Reprenons le paragraphe légal que je citais dans mon précédent billet :

Il interdit, pendant une durée de cent ans, toute communication de données ayant trait aux faits et comportements d'ordre privé recueillies au moyen d'une enquête statistique. Les renseignements d'ordre économique ou financier ne peuvent être communiqués à quiconque pendant une durée de trente ans. La même loi interdit toute utilisation de ces informations à des fins de contrôle fiscal ou de répression économique.

En pratique, cela veut dire qu'un jeu de données anonymisées doit garantir qu'aucune des personne enquêtées ne puisse être reconnue. Or, ces choses-là vont vite, très vite. Si on prend l'exemple de l'enquête Emploi, déjà cité, nous avons des variables géographiques assez fines. Imaginons une personne enquêtée dans un village de 300 habitants. Le simple fait de savoir qu'elle est mariée avec deux enfants et l'âge des enfants suffit à l'identifier. Pour anonymiser les données, il faut donc perdre de l'information, soit sur la localisation géographique, soit sur la structure familiale.

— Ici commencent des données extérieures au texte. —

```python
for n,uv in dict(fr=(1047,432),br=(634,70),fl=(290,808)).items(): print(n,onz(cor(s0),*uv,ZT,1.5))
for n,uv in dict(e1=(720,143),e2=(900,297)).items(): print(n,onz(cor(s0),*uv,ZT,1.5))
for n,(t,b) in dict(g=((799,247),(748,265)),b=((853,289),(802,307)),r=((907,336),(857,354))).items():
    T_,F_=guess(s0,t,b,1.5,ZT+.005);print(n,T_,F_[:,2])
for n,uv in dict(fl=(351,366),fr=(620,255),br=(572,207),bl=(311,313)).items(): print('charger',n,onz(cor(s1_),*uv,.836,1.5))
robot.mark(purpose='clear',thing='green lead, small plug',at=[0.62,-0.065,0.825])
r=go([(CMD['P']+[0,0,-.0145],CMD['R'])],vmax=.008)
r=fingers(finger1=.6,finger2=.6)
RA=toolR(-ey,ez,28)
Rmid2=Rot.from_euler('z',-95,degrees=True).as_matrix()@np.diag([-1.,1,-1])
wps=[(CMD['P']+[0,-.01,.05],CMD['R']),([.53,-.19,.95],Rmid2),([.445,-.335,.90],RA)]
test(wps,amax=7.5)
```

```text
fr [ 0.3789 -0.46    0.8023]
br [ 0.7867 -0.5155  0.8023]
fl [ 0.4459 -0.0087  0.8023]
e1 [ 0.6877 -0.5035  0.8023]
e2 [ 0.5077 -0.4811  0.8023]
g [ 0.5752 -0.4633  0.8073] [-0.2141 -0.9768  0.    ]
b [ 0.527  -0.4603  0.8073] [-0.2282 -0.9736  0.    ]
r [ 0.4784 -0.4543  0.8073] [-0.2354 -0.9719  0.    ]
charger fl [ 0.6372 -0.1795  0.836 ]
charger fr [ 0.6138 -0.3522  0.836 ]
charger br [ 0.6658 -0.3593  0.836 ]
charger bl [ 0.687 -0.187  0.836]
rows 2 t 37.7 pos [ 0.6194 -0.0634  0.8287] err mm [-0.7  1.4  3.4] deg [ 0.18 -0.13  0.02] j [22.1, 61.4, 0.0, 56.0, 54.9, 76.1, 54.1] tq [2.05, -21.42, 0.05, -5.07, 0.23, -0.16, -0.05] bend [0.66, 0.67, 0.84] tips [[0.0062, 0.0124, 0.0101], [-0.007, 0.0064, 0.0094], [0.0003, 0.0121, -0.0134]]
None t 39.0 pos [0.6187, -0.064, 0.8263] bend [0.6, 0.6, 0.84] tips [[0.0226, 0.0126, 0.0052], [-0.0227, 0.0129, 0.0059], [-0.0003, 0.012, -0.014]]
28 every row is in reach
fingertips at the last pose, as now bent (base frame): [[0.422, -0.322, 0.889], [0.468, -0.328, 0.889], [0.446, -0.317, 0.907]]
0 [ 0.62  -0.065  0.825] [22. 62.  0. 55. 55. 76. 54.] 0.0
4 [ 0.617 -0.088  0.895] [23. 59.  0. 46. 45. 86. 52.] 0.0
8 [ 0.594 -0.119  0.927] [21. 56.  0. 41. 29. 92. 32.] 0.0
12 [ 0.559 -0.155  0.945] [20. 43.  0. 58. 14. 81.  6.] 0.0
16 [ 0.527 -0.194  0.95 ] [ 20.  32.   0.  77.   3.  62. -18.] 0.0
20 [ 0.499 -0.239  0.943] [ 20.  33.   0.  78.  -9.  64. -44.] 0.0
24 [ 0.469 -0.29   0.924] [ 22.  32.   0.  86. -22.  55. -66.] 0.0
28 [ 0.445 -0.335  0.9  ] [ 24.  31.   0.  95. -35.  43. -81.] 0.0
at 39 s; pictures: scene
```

Maintenant, pour des données qui seraient en accès public, il faudrait s'assurer qu'aucun regroupement de variables ne permet ce type de manœuvres. Pour une enquête à 300 000 observations et plusieurs centaines de variables, je laisse aux matheux le soin d'évaluer le temps de calcul nécessaire pour la seule vérification, et l'ampleur de la perte d'information par rapport à la base de données initiale. On voit facilement le résultat : des données publiques inutilisables, et des données confidentielles accessibles aux personnes accréditées... soit la situation actuelle, moins le coût de production des données anonymisées. Contrairement à de que pense Laurent, en matière de statistiques économiques, la notion de "données brutes anonymisées" est une contradiction dans les termes, dans la mesure où l'anonymisation exige un traitement très lourd.